SILVER CITY, Nev. — As part of Nevada’s celebration of Historic Preservation and Archaeological Awareness Month, there are dozens of May events and displays throughout the state. Among them is a display created by archaeologist Robert Elston that illustrates progress on a multi-year archaeological project funded through a National Science Foundation grant.
In 2016 long time Silver City resident Dr. Robert Elston (University of Nevada Reno), Dr. Dave Zeanah (Sacramento State), Dr. Brian Codding (University of Utah), and Dr. Craig Young (Far Western Anthropological Group), received a National Science Foundation grant for a multi-year archaeological project in Grass Valley, Nevada.
A new display at the Post Office in Silver City illustrates progress on their recent research focused on the Late Pleistocene between about 14,000 and 9,000 years ago after people first began to enter interior North America, and began to live here in the Great Basin.
The display can be seen during office hours at the U.S. Post Office in Silver City at 270 Main Street.
For a full list of all the May events across the state, visit the website for Nevada’s State Historic Preservation Office.
About Robert Elston: Dr. Robert Elston’s long career in archaeology includes an enormous list of achievements. In 2004, he was awarded a Fulbright Scholar grant for research at Lanzhou University, Gansu Province, China where he studied climatic variation and human involvement in desertification on the arid margins of the Tengger Desert in Inner Mongolia and Gansu provinces, China.
In 2008 he was elected a Fellow of the American Association for the Advancement of Science.
In 2014, he was awarded the Nevada Archaeology Association's Silver Trowel Lifetime Achievement Award. The Silver Trowel Award is presented by NAA to professionals that have spent a majority of their professional career working in Nevada, have made outstanding, positive, and lasting contributions to archaeology in Nevada, and have maintained the highest standards of professionalism and ethics in the conduct of his or her career.
In Nevada, Dr.

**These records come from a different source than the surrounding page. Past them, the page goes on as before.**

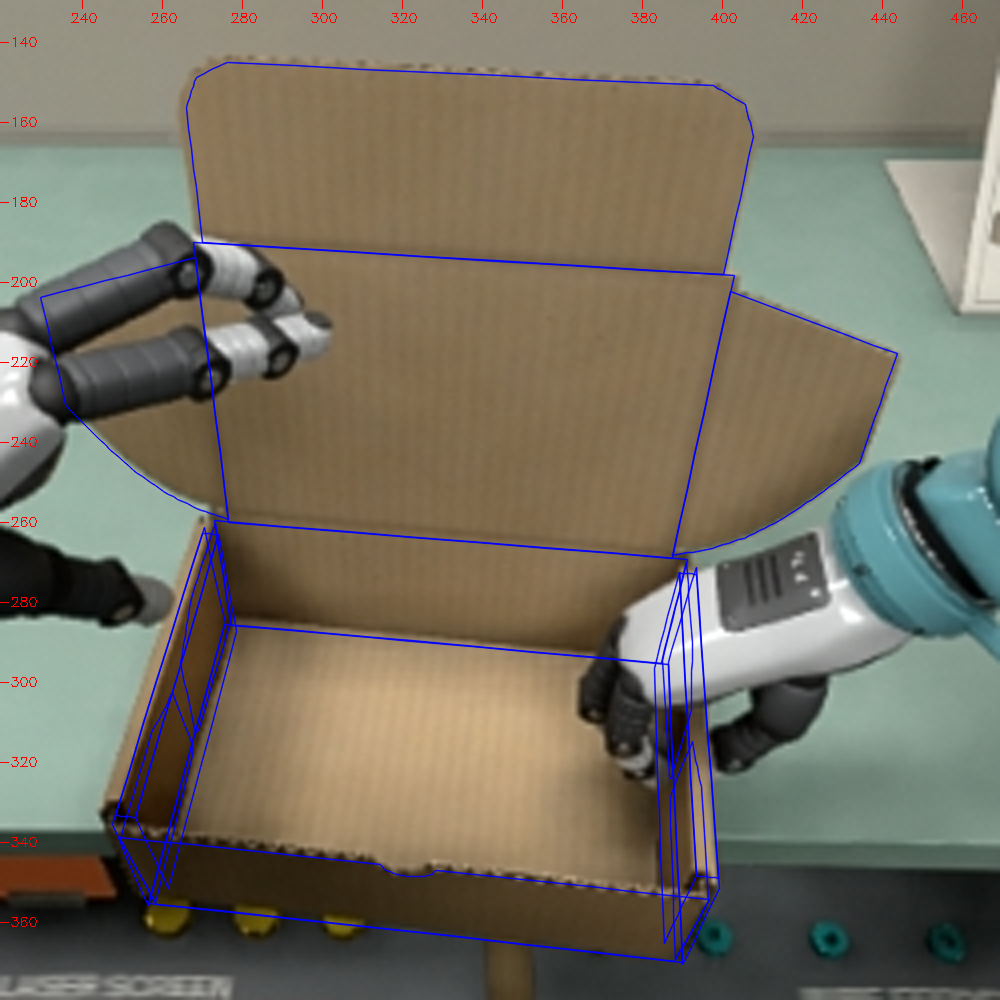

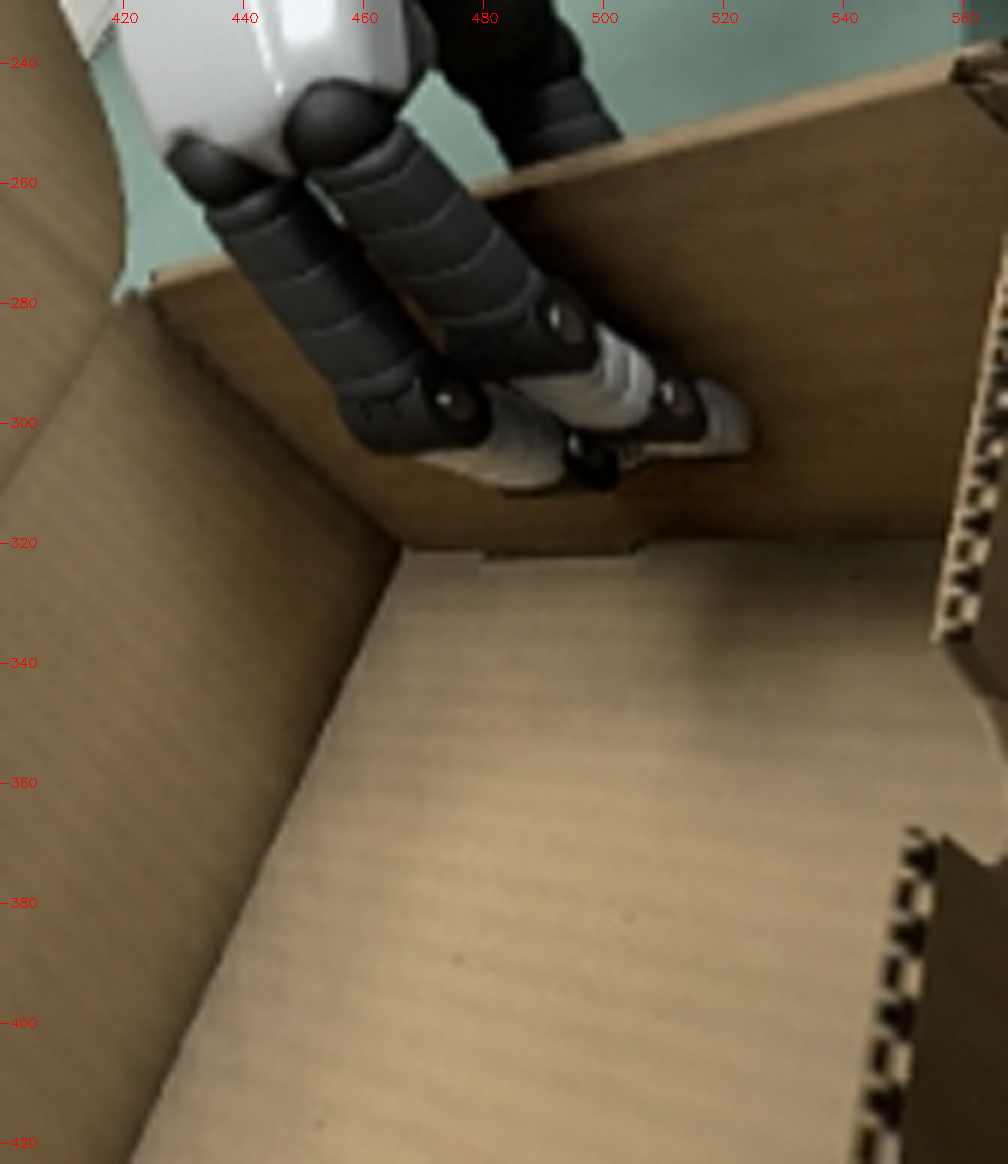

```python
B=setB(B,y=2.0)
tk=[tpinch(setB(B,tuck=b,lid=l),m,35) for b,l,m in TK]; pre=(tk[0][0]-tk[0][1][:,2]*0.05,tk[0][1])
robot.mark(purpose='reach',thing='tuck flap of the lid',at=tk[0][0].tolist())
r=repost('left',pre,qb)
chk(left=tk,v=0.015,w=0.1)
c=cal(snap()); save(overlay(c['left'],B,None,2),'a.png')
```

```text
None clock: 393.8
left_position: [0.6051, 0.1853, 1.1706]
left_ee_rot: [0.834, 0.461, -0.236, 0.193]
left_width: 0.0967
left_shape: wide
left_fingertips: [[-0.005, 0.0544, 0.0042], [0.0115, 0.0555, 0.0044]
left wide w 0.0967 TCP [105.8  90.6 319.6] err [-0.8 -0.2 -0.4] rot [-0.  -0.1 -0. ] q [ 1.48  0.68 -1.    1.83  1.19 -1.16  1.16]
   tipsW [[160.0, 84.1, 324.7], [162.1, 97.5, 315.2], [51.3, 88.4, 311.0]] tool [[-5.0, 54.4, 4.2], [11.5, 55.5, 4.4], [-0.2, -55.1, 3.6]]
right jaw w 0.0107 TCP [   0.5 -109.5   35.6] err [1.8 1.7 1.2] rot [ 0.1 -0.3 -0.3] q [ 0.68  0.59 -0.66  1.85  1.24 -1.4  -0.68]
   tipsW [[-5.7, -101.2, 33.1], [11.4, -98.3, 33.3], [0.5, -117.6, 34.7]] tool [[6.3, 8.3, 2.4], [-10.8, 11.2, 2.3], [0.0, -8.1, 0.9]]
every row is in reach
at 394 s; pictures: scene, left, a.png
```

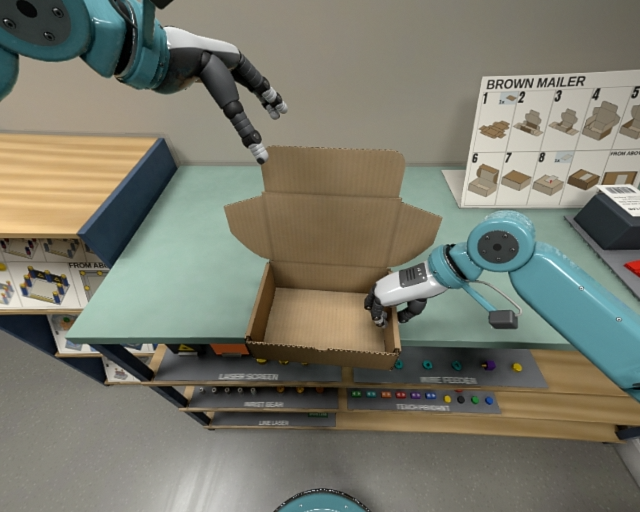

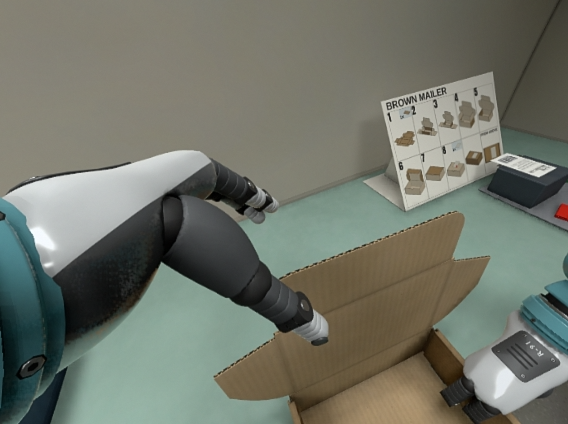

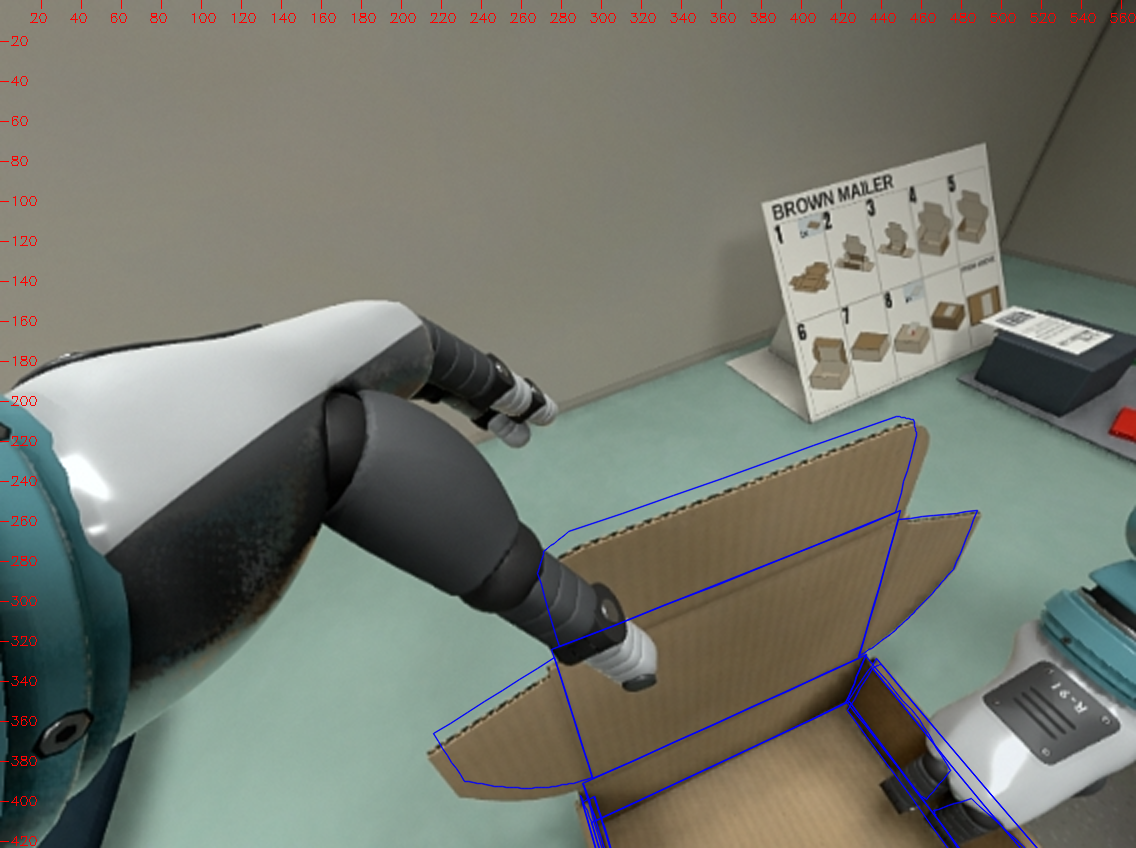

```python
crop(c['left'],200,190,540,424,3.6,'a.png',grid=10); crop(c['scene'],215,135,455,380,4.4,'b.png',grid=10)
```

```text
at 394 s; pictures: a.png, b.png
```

Elston’s contributions to the prehistory of the Washoe area, excavations at James Creek Shelter, and studies at Whirlwind Valley, Tosawihi, Stillwater Marsh, Railroad Valley, and many other places have “generated critical and ground-breaking data with respect to issues of chronology, prehistoric and ethnohistoric settlement patterns, lithic procurement and conveyance systems, and hunter-gatherer land-use.” He was also a founding member of the Nevada Archaeological Association and served on its board for the first years. During the 2014 Silver Trowell awards ceremony, archaeologist Dr. Mark Giambastiani noted, Dr. Elston’s “work continues to be important to Great Basin prehistory and will provide key components to future research across the region...”
Dr. Elston was also the Research Director for Intermountain Research and an independent archaeological consultant. He was a Visiting Lecturer in the Anthropology Department at the University of California, Davis from 1998 to 2001 and an Adjunct Professor in Anthropology at UNR and at the Desert Research Institute (DRI).